I shall blow a tempest that these men may not land on my coast.
They shall not ride my seas and sounds and channels in safety. I
shall wreck them and send their bodies into the great deeps, and I
shall be Sagalie Tyee in their place and ruler of all the world.'
So the god of the West Wind blew forth his tempests. The waves
arose mountain high, the seas lashed and thundered along the shores.
The roar of his mighty breath could be heard wrenching giant limbs
from the forest trees, whistling down the canyons and dealing death
and destruction for leagues and leagues along the coast. But the
canoe containing the Four Men rode upright through all the heights
and hollows of the seething ocean. No curling crest or sullen depth
could wreck that magic craft, for the hearts it bore were filled
with kindness for the human race, and kindness cannot die.

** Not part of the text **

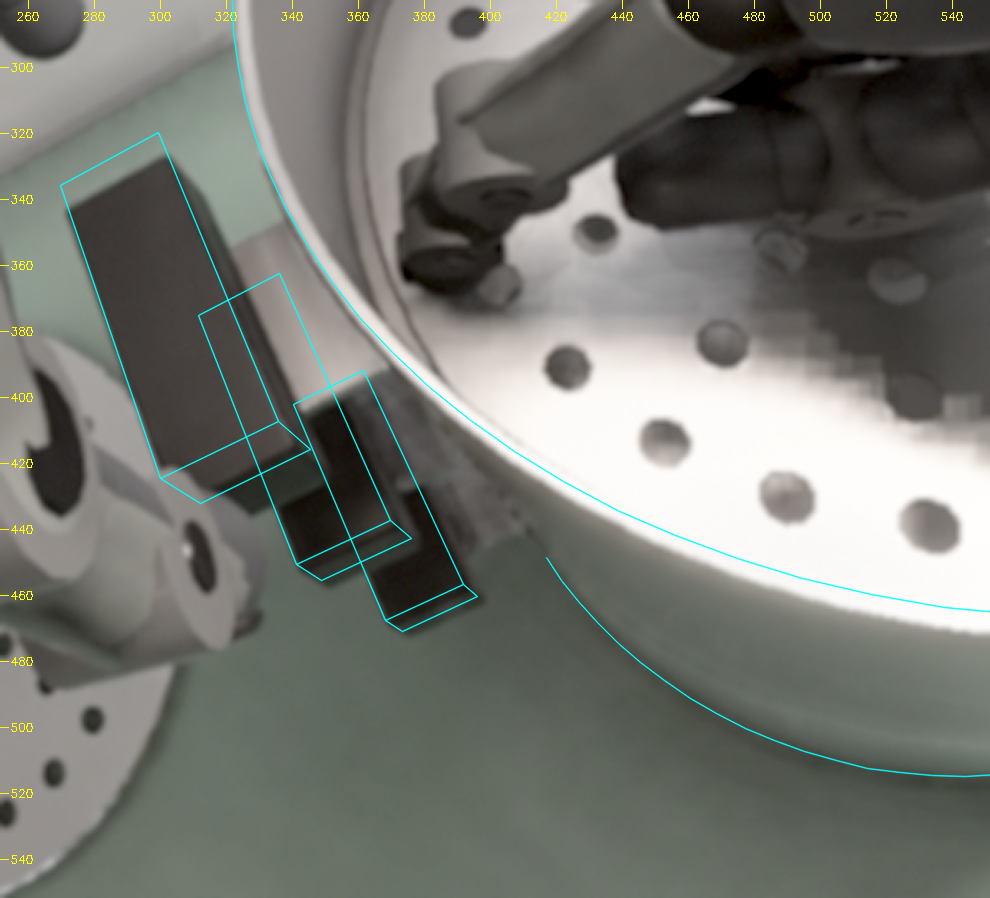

"It was all rock and dense forest, and unpeopled; only wild animals
and sea-birds sought the shelter it provided from the terrors of the
West Wind; but he drove them out in sullen anger, and made on this
strip of land his last stand against the Four Men. The Paleface
calls the place Point Grey, but the Indians yet speak of it as
'The Battle Ground of the West Wind.' All his mighty forces he
now brought to bear against the oncoming canoe; he swept great
hurricanes about the stony ledges; he caused the sea to beat and
swirl in tempestuous fury along its narrow fastnesses; but the canoe
came nearer and nearer, invincible as those shores, and stronger
than death itself. As the bow touched the land the Four Men arose
and commanded the West Wind to cease his war-cry, and, mighty though
he had been, his voice trembled and sobbed itself into a gentle
breeze, then fell to a whispering note, then faded into exquisite
silence.

"'Oh, you evil one with the unkind heart,' cried the Four Men, 'you
have been too great a god for even the Sagalie Tyee to obliterate
you forever, but you shall live on, live now to serve, not to hinder
mankind. You shall turn into stone where you now stand, and you
shall rise only as men wish you to. Your life from this day shall
be for the good of man, for when the fisherman's sails are idle and
his lodge is leagues away you shall fill those sails and blow his
craft free, in whatever direction he desires. You shall stand where
you are through all the thousands upon thousands of years to come,
and he who touches you with his paddle-blade shall have his desire
of a breeze to carry him home.'"

My young tillicum had finished his tradition, and his great, solemn
eyes regarded me half-wistfully.

"I wish you could see Homolsom Rock," he said. "For that is he who
was once the Tyee of the West Wind."

"Were you ever becalmed around Point Grey?" I asked irrelevantly.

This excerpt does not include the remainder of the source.